Forward by Flemming Holm
I have read somewhere that people should not write their memoirs until they have reached the age of eighty. But waiting that long may be fatal – to the memoirs.
I began to research my ancestry in earnest in the 1960s when I was in my late thirties, and wrote my first draft soon afterward. I typed it on Gestetner stencils and made a number of copies. Then I laid the matter on the shelf until my trip to Denmark in 1980, when in addition to quizzing some of my cousins I visited the archives in Copenhagen and Odense and found the baptismal records of a number of my ancestors. After my retirement in 1991 I bought a computer and started writing again.
The basic material concerning events and people in Denmark came over the years from my parents, with more detailed information in 1984-88 while we were living together in Dartmouth. Other information was supplied by my aunts Ester Johansen and Emilie Lindblad.
Correspondence with relatives in Denmark helped a great deal. In 1953 my cousin Birthe (Pedersen) Munk sent me the names, birthdates, etc., of the descendants of our grandparents Christian and Anna (Larsen) Holm. A second cousin of my mother’s, Anker Berentsen of Fåborg, wrote me concerning the Birkholm and Berentsen families. Later Nelly Koefoed-Larsen, Hans Conrad Holm and Niels Pedersen (son of my cousin Rigmor) gave me valuable information. Niels provided a number of newspaper clippings and other accounts dealing with the Listed Murderer. Rune Holm, son of my cousin Arne, lives in south Fyn and had sailed around Birkholm; he sent me an article on the little island.
The Library in Rønne sent me details concerning the Holm and Larsen ancestors and photocopies of documents relating to my great-grandfather H. P. Holm and his second marriage.
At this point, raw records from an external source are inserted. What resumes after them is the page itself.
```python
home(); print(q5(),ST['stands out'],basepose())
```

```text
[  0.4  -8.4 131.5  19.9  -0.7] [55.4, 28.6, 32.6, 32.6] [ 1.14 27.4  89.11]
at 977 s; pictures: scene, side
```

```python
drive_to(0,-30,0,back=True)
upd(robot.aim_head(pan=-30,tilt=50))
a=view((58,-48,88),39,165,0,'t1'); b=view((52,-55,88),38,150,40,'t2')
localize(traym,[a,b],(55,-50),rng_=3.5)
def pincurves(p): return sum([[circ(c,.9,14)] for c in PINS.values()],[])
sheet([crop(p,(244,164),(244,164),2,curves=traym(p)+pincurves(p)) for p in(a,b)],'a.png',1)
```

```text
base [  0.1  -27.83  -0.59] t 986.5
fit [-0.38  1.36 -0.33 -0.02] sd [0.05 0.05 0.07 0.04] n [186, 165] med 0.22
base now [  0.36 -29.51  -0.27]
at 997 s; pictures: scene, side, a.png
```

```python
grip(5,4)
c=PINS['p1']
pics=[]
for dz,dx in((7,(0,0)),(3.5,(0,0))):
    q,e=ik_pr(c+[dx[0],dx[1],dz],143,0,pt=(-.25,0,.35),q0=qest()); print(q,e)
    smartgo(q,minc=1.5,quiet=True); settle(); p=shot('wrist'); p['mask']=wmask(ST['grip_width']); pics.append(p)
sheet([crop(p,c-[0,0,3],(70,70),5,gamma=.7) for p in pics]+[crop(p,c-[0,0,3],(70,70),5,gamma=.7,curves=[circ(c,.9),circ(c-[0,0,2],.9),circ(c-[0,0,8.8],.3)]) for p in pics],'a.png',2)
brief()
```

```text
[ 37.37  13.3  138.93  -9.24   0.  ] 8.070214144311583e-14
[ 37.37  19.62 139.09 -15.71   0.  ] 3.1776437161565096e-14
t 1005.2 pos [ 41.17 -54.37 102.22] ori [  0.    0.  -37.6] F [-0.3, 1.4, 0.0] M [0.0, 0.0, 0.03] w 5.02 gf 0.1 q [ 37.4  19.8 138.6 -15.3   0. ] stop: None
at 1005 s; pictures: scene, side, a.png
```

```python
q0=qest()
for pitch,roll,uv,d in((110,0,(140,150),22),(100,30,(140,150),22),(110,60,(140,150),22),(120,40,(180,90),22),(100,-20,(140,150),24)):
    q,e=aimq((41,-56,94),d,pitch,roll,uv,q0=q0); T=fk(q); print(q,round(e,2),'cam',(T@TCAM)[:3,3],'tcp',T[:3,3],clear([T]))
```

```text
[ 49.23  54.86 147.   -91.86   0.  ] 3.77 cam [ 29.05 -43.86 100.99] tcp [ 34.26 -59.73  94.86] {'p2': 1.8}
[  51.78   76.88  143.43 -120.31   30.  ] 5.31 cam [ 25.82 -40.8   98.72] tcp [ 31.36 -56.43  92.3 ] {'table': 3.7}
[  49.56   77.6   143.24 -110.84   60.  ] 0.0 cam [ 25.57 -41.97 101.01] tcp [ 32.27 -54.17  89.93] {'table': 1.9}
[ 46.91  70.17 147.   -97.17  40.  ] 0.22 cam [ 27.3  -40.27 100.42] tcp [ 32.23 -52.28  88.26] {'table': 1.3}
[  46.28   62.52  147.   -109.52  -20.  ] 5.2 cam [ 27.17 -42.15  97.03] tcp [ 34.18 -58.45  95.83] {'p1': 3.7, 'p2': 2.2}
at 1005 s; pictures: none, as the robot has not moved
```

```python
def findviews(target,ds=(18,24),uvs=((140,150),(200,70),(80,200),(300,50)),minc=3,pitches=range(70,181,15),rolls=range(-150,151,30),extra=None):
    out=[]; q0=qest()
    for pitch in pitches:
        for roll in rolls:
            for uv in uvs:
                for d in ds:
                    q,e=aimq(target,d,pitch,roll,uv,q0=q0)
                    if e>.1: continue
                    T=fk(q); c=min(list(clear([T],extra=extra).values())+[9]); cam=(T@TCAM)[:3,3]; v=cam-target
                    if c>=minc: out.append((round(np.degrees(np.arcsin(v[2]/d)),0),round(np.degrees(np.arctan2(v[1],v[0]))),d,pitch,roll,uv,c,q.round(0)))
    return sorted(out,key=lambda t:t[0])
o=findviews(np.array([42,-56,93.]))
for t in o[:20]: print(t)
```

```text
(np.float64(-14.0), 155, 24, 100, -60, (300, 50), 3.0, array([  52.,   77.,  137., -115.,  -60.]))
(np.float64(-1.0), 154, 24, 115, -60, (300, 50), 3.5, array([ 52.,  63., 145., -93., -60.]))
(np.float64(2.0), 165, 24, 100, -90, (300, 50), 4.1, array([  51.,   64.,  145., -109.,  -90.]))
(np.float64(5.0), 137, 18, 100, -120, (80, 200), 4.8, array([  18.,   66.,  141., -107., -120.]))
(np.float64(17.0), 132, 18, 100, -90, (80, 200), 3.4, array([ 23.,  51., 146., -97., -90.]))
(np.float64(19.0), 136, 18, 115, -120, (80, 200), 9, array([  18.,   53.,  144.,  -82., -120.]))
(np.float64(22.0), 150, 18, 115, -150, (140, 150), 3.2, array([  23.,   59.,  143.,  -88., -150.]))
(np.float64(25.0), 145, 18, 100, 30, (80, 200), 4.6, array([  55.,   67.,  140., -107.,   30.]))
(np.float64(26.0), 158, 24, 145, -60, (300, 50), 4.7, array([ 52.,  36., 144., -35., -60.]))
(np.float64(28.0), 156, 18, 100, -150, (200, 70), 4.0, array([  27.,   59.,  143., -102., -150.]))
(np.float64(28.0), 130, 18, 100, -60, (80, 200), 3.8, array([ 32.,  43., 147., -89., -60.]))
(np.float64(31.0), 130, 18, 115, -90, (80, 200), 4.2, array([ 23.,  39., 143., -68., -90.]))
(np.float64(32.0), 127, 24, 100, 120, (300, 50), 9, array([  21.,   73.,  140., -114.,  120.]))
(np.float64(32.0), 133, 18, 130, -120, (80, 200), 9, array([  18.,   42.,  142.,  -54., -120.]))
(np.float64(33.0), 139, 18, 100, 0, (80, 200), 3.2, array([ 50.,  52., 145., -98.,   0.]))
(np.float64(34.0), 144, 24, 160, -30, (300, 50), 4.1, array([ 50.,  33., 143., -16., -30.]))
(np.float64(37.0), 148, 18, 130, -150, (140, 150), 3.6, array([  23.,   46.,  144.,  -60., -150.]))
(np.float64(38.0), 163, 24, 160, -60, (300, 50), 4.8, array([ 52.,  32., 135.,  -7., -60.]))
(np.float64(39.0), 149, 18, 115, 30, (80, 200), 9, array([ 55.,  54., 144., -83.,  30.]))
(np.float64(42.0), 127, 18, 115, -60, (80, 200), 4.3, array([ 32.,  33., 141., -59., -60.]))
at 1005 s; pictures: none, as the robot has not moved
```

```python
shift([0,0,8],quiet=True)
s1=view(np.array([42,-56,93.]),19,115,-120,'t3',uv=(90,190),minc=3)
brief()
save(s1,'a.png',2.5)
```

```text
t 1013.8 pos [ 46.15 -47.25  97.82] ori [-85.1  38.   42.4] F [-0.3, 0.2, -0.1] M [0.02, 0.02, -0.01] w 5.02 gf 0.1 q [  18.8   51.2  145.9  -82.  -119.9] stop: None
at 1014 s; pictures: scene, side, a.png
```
The Library in Marstal connected the Birkholm family with the Island of that name. Various books about Denmark and particularly Bornholm, and an article about Birkholm in Familie Journalen provided background information. Some items were confirmed and amplified by the records of the Latter Day Saints (Mormons).
I wish I had visited Landsarkivet in Viborg when I was in Denmark. I might have learned more about the Sodborg and Povlsen ancestors. The Sodborgs, being landowners, would be more easily researched than most; they probably kept the same surname for centuries.
Later chapters consist largely of my own recollections. Some of it has been checked by my children, and Heather especially has helped with wording and accuracy.
My search has been in the nature of a pilgrimage. I spent the first three years of my life in Denmark, nearly all of it on the Island of Bornholm, surrounded by my father’s relatives, in a family womb or cocoon. Then I was wrenched into the uncertainty and strangeness of a large ship and of a new land where the people spoke a mysterious language and where my parents were trying to find their way through the unknown. I must have sensed particularly my mother’s trepidation and loss of security. The memories of Bornholm were just below the level of consciousness.
My research has been an attempt to recapture something of that Eden and with it some long-lost clues as to my identity. A second motive has been a desire to better understand my parents. In the third place I have wanted to provide some answers to questions that might be asked by my children and other family members.
No doubt some of the information is inaccurate, my memory faulty, and some of my interpretations mistaken. But this is the way I see it.
This is being published in a limited edition, and is intended for family and friends and not for general circulation.